The Vilcabamba region of southeastern Peru continues to be a fascinating field of research for scholars of Inca culture. High in the mountains near the ancient capital, Cusco, a series of strategic cities were built in the heyday of the empire. Many of them have already been deciphered, like Machu Picchu, discovered by Hiram Bingham, in 1911, in an expedition sponsored by the National Geographic Society.

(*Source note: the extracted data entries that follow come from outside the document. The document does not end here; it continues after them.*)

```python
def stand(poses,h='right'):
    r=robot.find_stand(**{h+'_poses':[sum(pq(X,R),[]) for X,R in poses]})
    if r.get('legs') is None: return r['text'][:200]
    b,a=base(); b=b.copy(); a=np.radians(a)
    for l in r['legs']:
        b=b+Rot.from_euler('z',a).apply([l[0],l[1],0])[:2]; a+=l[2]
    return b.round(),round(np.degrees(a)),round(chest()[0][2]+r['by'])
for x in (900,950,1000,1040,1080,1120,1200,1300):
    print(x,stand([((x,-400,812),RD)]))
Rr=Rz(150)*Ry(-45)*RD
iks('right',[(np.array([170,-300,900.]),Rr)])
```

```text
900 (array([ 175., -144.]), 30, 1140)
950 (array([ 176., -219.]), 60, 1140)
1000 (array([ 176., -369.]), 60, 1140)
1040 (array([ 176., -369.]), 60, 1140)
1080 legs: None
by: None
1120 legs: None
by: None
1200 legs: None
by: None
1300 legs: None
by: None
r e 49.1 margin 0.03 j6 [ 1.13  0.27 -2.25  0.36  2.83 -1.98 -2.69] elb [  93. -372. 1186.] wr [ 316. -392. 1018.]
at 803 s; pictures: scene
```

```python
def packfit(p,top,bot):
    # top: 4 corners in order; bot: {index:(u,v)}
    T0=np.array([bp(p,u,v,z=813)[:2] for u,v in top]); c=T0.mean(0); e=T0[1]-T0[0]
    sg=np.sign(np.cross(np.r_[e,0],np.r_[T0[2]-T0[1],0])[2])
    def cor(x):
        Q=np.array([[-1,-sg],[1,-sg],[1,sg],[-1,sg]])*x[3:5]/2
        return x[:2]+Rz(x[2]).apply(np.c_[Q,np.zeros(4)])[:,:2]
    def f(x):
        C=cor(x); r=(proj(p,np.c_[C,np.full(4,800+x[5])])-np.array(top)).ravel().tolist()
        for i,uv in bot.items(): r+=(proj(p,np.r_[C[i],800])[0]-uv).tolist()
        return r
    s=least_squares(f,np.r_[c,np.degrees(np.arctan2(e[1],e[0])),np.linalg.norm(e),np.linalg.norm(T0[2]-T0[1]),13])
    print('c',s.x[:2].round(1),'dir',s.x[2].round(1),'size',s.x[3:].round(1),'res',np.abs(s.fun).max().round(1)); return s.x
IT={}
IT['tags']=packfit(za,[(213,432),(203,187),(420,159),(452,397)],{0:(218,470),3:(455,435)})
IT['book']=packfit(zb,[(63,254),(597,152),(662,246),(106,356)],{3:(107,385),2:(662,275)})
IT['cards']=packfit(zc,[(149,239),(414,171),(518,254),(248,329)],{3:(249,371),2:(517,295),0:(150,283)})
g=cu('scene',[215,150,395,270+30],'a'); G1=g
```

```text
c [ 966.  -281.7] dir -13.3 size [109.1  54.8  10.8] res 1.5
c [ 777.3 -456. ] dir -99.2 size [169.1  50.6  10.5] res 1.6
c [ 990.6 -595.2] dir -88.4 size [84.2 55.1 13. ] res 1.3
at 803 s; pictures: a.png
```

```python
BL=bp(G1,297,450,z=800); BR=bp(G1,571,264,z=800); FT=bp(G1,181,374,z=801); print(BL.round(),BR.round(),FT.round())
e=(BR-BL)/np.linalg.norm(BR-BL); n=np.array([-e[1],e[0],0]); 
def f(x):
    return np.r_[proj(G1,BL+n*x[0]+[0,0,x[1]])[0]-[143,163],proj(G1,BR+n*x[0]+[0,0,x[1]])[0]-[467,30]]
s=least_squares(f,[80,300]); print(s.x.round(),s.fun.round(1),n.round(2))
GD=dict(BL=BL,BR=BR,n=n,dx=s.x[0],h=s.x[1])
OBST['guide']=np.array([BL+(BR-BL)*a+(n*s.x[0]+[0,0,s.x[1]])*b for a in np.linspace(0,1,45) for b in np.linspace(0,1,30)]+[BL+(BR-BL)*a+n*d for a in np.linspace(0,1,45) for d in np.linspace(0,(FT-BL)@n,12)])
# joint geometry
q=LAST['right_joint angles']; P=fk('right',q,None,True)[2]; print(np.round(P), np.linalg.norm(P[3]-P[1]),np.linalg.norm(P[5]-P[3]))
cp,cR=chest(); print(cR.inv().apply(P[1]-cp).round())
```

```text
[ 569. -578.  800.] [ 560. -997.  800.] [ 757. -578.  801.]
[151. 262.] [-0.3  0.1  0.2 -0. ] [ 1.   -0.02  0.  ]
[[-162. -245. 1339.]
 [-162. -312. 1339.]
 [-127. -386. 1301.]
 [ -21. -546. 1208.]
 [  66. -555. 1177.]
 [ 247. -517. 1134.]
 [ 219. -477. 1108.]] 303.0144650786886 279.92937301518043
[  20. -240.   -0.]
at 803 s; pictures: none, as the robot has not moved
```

And it was also there, in a still secret spot between the mountains and the forests, the namesake city where the last Inca ruler, Tupac Amaru, fought to the death against the Spanish conquerors, in 1572. His father, Manco ?Inca, horrified by the atrocities committed by the invaders, had fled Cusco 36 years earlier. to establish a resistance front in Vilcabamba. Tupac Amaru inherited his courage but ended up defeated, and his name and his struggle still inspire the libertarian ideals of popular movements in Latin America. Their legendary haven, however, was never found.
The mystery may be over. At a point about 35 kilometers from Machu Picchu, a group of researchers led by Peter Frost, a photographer and scholar of the Inca culture for 30 years, and Peruvian archaeologist Alfredo Valencia Zegarra, from the University of San Antonio Abad, in Cusco. managed to reach a set of ruins that, because of the location and age of a number of artifacts, may actually have been the Inca defense ghetto.
The archaeological site, on top of a mountain known as Cerro Victoria, had already been spotted by Frost and the American explorer Scott Gorsuch in 1999. It took two years of logistical preparation for the difficult expedition (also funded by the National Geographic Society), which took place in June of last year, but it was only released now. "This place offers us wide perspectives:it keeps traces of the Inca presence from the beginning to the last breath of their civilization", evaluates Frost. "If they arrived here, the Spaniards only entered the southernmost area of the city."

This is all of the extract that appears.